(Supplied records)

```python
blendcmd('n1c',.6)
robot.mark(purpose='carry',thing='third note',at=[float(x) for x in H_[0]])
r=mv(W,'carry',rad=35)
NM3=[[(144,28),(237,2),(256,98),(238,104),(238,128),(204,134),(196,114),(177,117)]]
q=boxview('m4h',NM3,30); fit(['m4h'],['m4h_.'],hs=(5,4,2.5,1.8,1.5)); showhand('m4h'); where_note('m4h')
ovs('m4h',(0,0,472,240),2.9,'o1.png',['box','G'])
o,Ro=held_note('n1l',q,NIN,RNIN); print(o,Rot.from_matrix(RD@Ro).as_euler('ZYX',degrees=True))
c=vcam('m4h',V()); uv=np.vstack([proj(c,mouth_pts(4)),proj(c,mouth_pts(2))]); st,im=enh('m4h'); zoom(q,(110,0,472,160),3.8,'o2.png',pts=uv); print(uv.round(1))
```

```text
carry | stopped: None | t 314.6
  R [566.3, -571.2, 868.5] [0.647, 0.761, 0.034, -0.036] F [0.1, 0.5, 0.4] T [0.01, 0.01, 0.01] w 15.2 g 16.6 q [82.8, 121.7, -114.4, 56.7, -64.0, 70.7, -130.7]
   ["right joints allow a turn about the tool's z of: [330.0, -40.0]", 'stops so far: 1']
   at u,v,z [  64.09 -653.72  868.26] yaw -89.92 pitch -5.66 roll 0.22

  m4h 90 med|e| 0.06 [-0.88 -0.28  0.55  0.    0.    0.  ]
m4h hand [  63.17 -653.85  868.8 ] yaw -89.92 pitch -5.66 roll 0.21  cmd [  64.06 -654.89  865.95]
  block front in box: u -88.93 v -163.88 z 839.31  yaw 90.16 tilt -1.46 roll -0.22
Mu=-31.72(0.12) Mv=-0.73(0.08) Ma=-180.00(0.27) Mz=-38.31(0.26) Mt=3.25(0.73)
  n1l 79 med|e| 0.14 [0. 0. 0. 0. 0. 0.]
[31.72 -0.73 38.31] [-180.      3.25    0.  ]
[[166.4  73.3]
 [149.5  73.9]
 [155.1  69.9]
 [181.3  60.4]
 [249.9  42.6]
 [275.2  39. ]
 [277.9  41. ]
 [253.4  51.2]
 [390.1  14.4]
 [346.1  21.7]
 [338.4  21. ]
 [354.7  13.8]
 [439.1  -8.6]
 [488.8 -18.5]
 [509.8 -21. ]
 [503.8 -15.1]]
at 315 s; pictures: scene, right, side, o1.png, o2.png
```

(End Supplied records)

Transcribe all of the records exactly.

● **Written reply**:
```python
blendcmd('n1c',.6)
robot.mark(purpose='carry',thing='third note',at=[float(x) for x in H_[0]])
r=mv(W,'carry',rad=35)
NM3=[[(144,28),(237,2),(256,98),(238,104),(238,128),(204,134),(196,114),(177,117)]]
q=boxview('m4h',NM3,30); fit(['m4h'],['m4h_.'],hs=(5,4,2.5,1.8,1.5)); showhand('m4h'); where_note('m4h')
ovs('m4h',(0,0,472,240),2.9,'o1.png',['box','G'])
o,Ro=held_note('n1l',q,NIN,RNIN); print(o,Rot.from_matrix(RD@Ro).as_euler('ZYX',degrees=True))
c=vcam('m4h',V()); uv=np.vstack([proj(c,mouth_pts(4)),proj(c,mouth_pts(2))]); st,im=enh('m4h'); zoom(q,(110,0,472,160),3.8,'o2.png',pts=uv); print(uv.round(1))
```

```text
carry | stopped: None | t 314.6
  R [566.3, -571.2, 868.5] [0.647, 0.761, 0.034, -0.036] F [0.1, 0.5, 0.4] T [0.01, 0.01, 0.01] w 15.2 g 16.6 q [82.8, 121.7, -114.4, 56.7, -64.0, 70.7, -130.7]
   ["right joints allow a turn about the tool's z of: [330.0, -40.0]", 'stops so far: 1']
   at u,v,z [  64.09 -653.72  868.26] yaw -89.92 pitch -5.66 roll 0.22

  m4h 90 med|e| 0.06 [-0.88 -0.28  0.55  0.    0.    0.  ]
m4h hand [  63.17 -653.85  868.8 ] yaw -89.92 pitch -5.66 roll 0.21  cmd [  64.06 -654.89  865.95]
  block front in box: u -88.93 v -163.88 z 839.31  yaw 90.16 tilt -1.46 roll -0.22
Mu=-31.72(0.12) Mv=-0.73(0.08) Ma=-180.00(0.27) Mz=-38.31(0.26) Mt=3.25(0.73)
  n1l 79 med|e| 0.14 [0. 0. 0. 0. 0. 0.]
[31.72 -0.73 38.31] [-180.      3.25    0.  ]
[[166.4  73.3]
 [149.5  73.9]
 [155.1  69.9]
 [181.3  60.4]
 [249.9  42.6]
 [275.2  39. ]
 [277.9  41. ]
 [253.4  51.2]
 [390.1  14.4]
 [346.1  21.7]
 [338.4  21. ]
 [354.7  13.8]
 [439.1  -8.6]
 [488.8 -18.5]
 [509.8 -21. ]
 [503.8 -15.1]]
at 315 s; pictures: scene, right, side, o1.png, o2.png
```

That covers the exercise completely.